Em novembro, as exportações de miudezas bovinas também bateram recorde, com 27,1 mil toneladas embarcadas. O desempenho reflete novas aberturas de mercado em 2025. A Indonésia, por exemplo, habilitou 17 novas plantas frigoríficas e passou a importar carne com osso e miúdos, elevando as compras em 579%. As Filipinas também ampliaram as importações em 35% após a abertura do mercado.
Outros produtos apresentaram resultados expressivos em novembro. A celulose exportou US$ 939,2 milhões (+8,6%), com 1,85 milhão de toneladas embarcadas (+14,3%). O algodão não cardado nem penteado alcançou US$ 640,1 milhões (+18,6%), com volume de 402,5 mil toneladas (+34,4%).
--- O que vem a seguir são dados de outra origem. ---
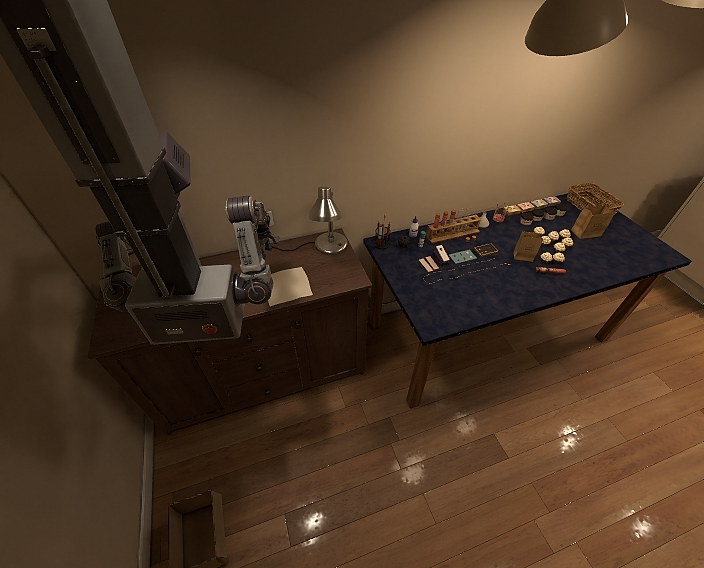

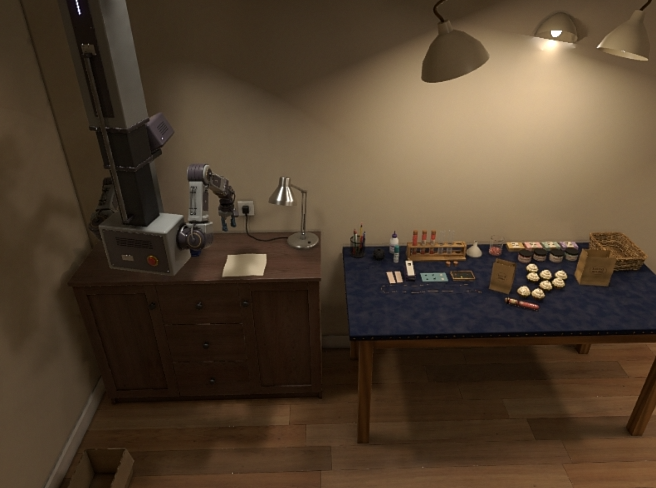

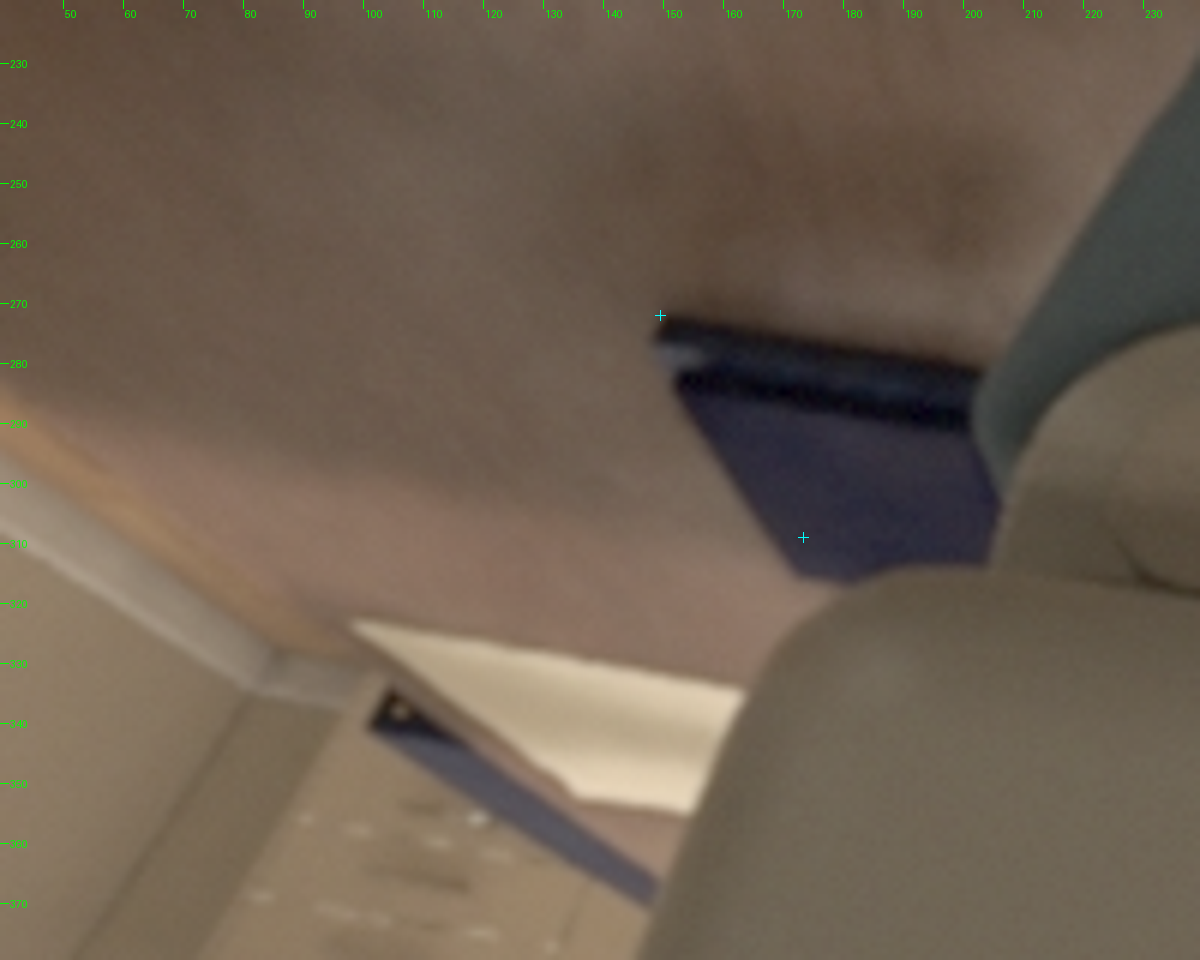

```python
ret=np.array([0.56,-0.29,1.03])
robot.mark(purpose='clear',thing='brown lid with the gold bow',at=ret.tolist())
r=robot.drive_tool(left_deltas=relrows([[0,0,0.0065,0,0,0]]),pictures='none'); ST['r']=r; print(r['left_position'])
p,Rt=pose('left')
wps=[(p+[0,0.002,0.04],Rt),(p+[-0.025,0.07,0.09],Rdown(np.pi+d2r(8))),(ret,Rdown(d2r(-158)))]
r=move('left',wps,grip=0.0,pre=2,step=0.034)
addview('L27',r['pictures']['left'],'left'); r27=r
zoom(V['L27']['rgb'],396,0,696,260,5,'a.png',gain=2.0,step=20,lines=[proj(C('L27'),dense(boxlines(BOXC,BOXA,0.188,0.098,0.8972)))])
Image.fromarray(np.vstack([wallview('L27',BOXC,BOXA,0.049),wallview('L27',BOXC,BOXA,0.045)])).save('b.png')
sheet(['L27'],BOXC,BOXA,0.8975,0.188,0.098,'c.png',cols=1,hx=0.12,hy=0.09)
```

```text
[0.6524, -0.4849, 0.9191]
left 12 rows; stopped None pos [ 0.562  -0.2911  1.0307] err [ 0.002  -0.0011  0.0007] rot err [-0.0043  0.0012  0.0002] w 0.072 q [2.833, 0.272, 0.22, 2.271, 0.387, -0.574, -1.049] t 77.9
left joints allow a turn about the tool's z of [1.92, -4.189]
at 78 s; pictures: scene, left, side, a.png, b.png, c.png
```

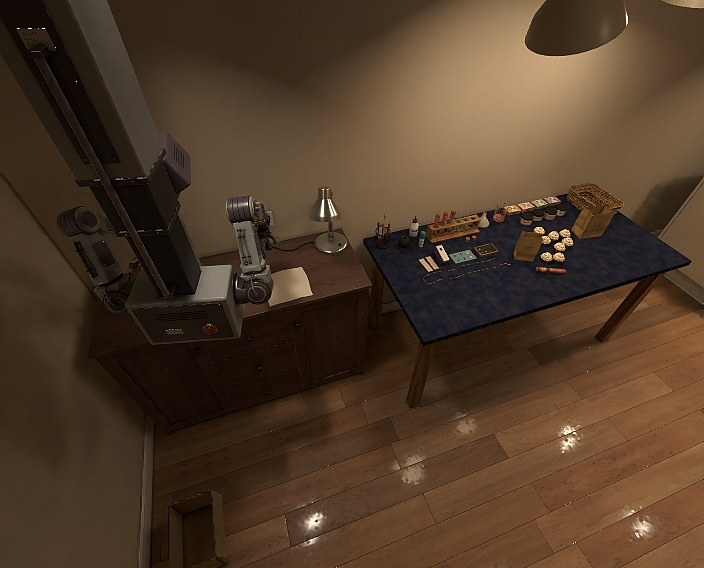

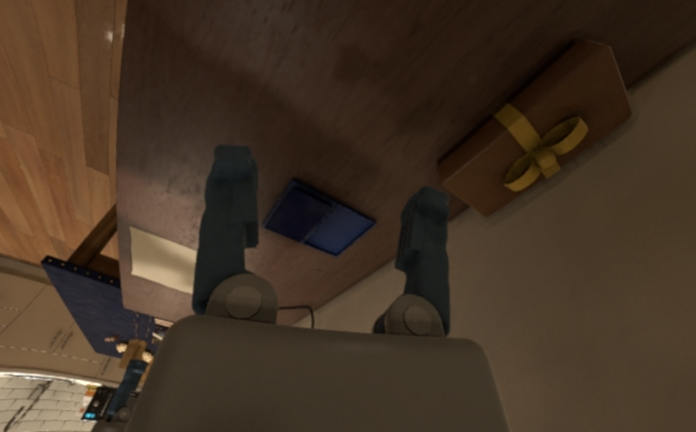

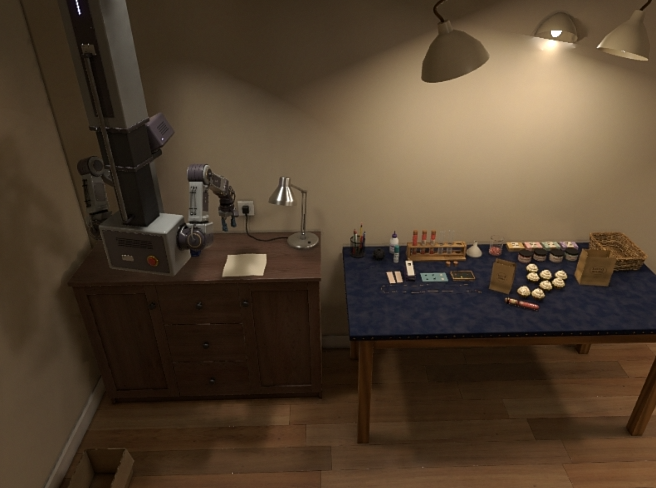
As exportações de feijões e pulses seguem em expansão. O gergelim atingiu recorde histórico, com US$ 70,9 milhões exportados (+20%) e 72,3 mil toneladas embarcadas (+47,7%). Os feijões também registraram recorde em quantidade, com 48,3 mil toneladas exportadas.
Desde 2023, o Brasil abriu 500 novos mercados para produtos do agronegócio. Ferramentas de inteligência comercial e iniciativas de aproximação com produtores e cooperativas têm ampliado o acesso a oportunidades internacionais, inclusive para pequenos e médios exportadores.
Somente plataformas de mapeamento de mercado já identificaram mais de 800 oportunidades em 38 países, reforçando o papel da diversificação geográfica como suporte ao crescimento das exportações do setor.